How War Has Shaped Our Lives

Steven Gambardella
5 min readNov 5, 2020
A second sun rises in the desert of Nevada: the Redwing Apache nuclear test in July 1956. (Public domain. Source: Wikimedia Commons)

Hidden around the world are weapons that can end civilization.

These weapons are in deep sea submarines, remote airbases, desert silos and even driven around vast forests to prevent potential enemies from knowing their whereabouts.

A single ICBM — “inter-continental ballistic missile”— can rain down several nuclear warheads whose destructive power dwarfs that of the bomb that annihilated the city of Hiroshima in 1945. There are hundreds of these missiles, ready for the trigger, waiting to go.

In the western world, we have been living in what Steven Pinker called “the long peace” — the cessation of violence between the major powers since 1945. This is probably down to the apocalyptic capabilities of these hidden nuclear arsenals.

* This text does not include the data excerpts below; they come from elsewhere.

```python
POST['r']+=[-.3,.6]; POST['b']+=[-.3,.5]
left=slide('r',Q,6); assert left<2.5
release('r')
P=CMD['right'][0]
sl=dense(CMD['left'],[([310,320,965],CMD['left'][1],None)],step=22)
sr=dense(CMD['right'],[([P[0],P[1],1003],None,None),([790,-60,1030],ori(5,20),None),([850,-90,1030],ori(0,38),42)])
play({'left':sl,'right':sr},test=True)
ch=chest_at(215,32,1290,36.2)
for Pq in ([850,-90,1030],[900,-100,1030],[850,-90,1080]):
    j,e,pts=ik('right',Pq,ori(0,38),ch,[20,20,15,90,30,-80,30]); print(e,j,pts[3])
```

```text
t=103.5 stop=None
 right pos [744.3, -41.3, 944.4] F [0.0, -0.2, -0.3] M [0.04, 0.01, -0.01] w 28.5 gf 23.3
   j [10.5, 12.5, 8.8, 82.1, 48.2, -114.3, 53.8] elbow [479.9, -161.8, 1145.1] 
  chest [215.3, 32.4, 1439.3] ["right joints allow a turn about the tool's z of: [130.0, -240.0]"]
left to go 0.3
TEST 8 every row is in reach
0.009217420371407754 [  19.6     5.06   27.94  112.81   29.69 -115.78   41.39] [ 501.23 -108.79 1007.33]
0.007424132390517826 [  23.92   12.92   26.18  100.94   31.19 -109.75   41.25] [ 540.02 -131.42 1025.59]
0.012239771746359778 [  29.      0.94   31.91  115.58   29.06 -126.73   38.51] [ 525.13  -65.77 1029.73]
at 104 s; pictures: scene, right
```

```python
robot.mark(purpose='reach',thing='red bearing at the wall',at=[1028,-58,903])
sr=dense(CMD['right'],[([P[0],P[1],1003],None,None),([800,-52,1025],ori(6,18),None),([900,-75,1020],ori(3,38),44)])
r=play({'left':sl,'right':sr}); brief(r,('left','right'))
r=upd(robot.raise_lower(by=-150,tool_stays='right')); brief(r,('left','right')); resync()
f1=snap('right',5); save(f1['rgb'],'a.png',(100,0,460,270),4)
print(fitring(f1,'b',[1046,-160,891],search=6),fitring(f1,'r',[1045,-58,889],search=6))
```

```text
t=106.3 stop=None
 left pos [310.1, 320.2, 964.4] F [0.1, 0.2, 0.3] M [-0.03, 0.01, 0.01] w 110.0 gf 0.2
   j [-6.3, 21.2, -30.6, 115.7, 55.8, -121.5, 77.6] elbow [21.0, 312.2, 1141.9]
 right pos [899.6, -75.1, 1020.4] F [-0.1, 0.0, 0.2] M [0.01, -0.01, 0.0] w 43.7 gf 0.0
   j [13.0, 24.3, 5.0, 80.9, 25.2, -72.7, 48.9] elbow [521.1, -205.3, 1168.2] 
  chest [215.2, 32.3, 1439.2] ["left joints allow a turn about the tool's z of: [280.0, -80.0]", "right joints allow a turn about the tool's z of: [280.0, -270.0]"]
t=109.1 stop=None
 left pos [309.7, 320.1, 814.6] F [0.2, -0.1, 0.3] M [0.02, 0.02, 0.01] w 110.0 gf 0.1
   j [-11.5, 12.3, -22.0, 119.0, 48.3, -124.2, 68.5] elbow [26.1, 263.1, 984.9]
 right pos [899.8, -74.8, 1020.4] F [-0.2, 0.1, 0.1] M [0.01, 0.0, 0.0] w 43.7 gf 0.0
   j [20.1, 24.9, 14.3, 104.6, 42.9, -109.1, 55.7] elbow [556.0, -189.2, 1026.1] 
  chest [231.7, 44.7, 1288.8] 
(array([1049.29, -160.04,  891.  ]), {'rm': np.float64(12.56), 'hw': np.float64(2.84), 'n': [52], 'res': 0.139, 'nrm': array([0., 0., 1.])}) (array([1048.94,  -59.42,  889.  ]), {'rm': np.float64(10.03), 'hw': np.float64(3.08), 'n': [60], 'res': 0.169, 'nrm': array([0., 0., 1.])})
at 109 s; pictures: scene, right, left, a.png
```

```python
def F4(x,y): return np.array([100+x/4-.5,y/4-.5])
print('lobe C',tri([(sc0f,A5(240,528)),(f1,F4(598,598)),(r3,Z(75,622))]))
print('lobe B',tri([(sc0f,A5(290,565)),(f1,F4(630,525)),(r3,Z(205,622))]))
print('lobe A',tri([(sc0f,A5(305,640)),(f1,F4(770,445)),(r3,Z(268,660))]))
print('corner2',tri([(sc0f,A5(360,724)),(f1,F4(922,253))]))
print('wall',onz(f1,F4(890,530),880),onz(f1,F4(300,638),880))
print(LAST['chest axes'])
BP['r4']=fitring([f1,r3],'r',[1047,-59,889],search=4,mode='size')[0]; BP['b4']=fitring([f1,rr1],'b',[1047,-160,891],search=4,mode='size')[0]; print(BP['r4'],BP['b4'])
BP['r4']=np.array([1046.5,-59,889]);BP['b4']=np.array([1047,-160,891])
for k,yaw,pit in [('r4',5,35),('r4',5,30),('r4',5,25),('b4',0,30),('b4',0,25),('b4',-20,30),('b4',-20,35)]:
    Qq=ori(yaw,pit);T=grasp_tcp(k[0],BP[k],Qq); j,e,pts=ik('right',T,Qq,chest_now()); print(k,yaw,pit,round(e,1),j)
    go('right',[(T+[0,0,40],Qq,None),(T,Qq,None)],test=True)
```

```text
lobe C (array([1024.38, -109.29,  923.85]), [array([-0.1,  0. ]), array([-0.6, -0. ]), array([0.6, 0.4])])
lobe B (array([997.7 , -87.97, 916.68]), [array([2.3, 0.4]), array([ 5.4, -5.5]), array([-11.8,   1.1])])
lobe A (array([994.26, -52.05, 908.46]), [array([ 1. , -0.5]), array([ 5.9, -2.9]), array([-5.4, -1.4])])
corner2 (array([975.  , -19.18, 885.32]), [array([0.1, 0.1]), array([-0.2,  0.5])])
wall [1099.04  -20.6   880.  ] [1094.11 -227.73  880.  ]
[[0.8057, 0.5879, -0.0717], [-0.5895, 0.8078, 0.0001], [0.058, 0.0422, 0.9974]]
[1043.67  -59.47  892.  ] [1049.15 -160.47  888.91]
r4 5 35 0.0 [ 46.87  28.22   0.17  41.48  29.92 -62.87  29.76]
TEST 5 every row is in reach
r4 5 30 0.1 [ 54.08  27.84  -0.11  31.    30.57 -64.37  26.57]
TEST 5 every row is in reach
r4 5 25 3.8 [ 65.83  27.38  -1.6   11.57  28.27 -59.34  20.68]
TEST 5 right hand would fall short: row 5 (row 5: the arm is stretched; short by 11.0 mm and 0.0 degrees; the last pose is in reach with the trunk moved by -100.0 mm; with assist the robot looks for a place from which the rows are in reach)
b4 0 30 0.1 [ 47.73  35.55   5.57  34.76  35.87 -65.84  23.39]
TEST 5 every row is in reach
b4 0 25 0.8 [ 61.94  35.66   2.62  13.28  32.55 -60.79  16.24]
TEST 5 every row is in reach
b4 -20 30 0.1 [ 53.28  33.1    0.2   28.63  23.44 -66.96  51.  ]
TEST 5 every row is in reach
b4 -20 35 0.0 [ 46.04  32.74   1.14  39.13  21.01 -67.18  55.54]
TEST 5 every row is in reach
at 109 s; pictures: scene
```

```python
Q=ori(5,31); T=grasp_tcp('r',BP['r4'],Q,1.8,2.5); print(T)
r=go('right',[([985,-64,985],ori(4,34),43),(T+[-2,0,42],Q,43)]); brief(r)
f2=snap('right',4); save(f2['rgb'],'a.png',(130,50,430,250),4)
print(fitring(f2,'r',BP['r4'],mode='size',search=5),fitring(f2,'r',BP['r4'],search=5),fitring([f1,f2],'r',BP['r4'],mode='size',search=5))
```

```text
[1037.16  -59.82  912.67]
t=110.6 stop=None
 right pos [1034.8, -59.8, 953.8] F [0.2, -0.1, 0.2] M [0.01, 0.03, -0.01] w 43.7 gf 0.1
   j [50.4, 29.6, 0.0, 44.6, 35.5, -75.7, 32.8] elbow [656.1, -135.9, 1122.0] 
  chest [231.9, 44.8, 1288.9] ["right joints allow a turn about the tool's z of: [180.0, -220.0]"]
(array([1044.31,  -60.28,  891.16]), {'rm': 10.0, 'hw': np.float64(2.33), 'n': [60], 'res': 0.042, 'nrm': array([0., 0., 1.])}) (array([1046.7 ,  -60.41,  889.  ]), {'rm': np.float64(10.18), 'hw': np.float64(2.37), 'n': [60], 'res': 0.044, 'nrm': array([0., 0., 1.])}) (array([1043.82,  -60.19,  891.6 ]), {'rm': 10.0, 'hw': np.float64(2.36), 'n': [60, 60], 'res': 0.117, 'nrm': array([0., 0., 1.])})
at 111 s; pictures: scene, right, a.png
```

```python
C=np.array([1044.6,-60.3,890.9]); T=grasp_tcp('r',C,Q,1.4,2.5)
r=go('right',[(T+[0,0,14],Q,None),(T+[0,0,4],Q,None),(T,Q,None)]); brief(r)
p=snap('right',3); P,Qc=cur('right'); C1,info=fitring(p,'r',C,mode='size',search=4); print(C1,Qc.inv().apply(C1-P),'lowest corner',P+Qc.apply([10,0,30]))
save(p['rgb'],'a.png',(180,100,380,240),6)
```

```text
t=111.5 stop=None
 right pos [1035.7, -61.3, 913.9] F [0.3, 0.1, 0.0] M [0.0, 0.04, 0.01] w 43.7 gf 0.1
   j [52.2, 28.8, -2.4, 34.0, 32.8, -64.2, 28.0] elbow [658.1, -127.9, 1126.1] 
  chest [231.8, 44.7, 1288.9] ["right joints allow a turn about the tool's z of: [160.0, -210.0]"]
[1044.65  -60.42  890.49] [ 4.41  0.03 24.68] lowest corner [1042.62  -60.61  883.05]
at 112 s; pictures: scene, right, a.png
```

The long peace is less an embrace of harmony than a delicate balance of destructive potential. It’s with this in mind that the United States’ most potent missile was christened the “Peacekeeper”.

The nuclear powers have fixed previously elastic borders with an understanding that both parties would be annihilated in a nuclear exchange. This doctrine is known as “mutually assured destruction”, with the appropriate acronym M.A.D. The reason nuclear weapons are hidden is precisely to enable retaliation against a first strike.